A module is a JSON descriptor for a task you’d otherwise build by hand. The Home page’s Modules panel shows them side-by-side with a chip indicating type:

  • Green chip — onchain module (mint, claim, etc.).
  • Blue chip — social module (signup form, quest submission).

Click any module’s Create Tasks button to open the Build dialog pre-filled with the module’s settings. You still pick the wallet group (onchain) or account group (social).

Why modules exist

For repeated drops on the same launchpad (e.g., a new collection on a known contract pattern), or for sites the community has reverse-engineered the API for, the team publishes a module so you don’t redo the recon yourself.

Modules update from the license-worker on app launch — there’s no manual sync.

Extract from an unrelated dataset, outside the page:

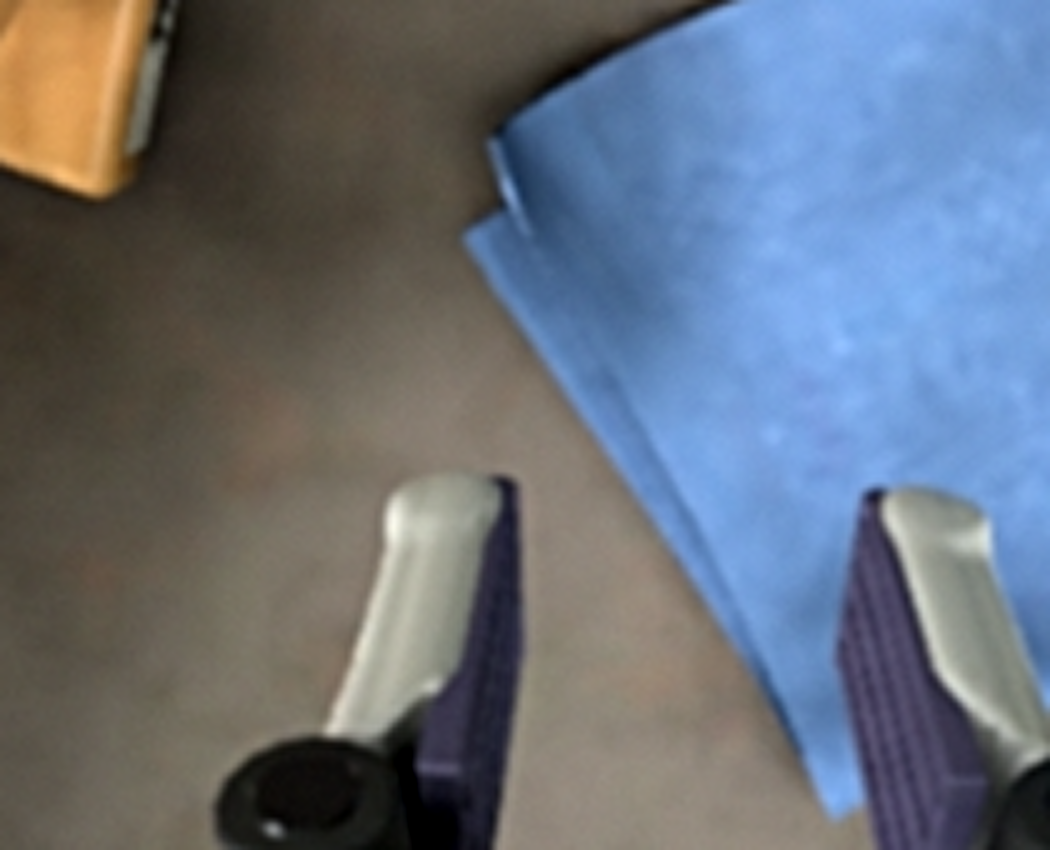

If a contract pattern changes, the module is updated server-side and the next launch picks it up.

Where they come from

The license-worker at license.zyper.app serves:

  • GET /v1/modules — onchain templates.
  • GET /v1/social-modules — off-chain templates.

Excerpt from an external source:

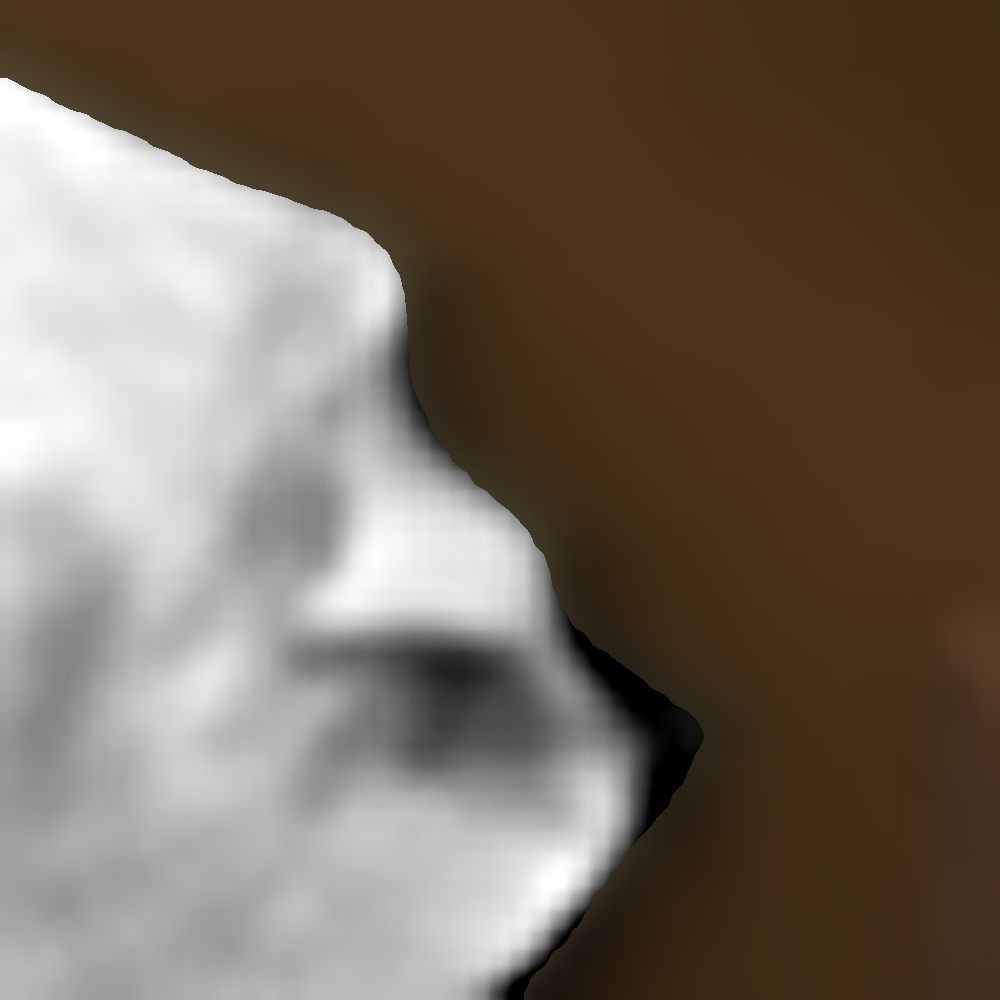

The app fetches both on launch and caches them. There’s no client-side editing — modules are read-only from the desktop side.

Pinning vs badging

The admin dashboard can mark modules as:

  • Pinned — sticky at the top of the Modules panel on Home.
  • Badged — a small label like new, live, or popular.

These are pure UI affordances. Functionally a pinned module behaves identically to an unpinned one.

When to use vs build from scratch

Use the moduleBuild from scratch
Module description matches your drop exactly.Slight variant (different mint price, different qty).
You haven’t done this contract before.You’ve already optimized the args yourself.
Social site has a published module.Site changed since the module was published.

Hitting Create Tasks on a module copies the descriptor into a regular task, so you can override fields if you need to deviate.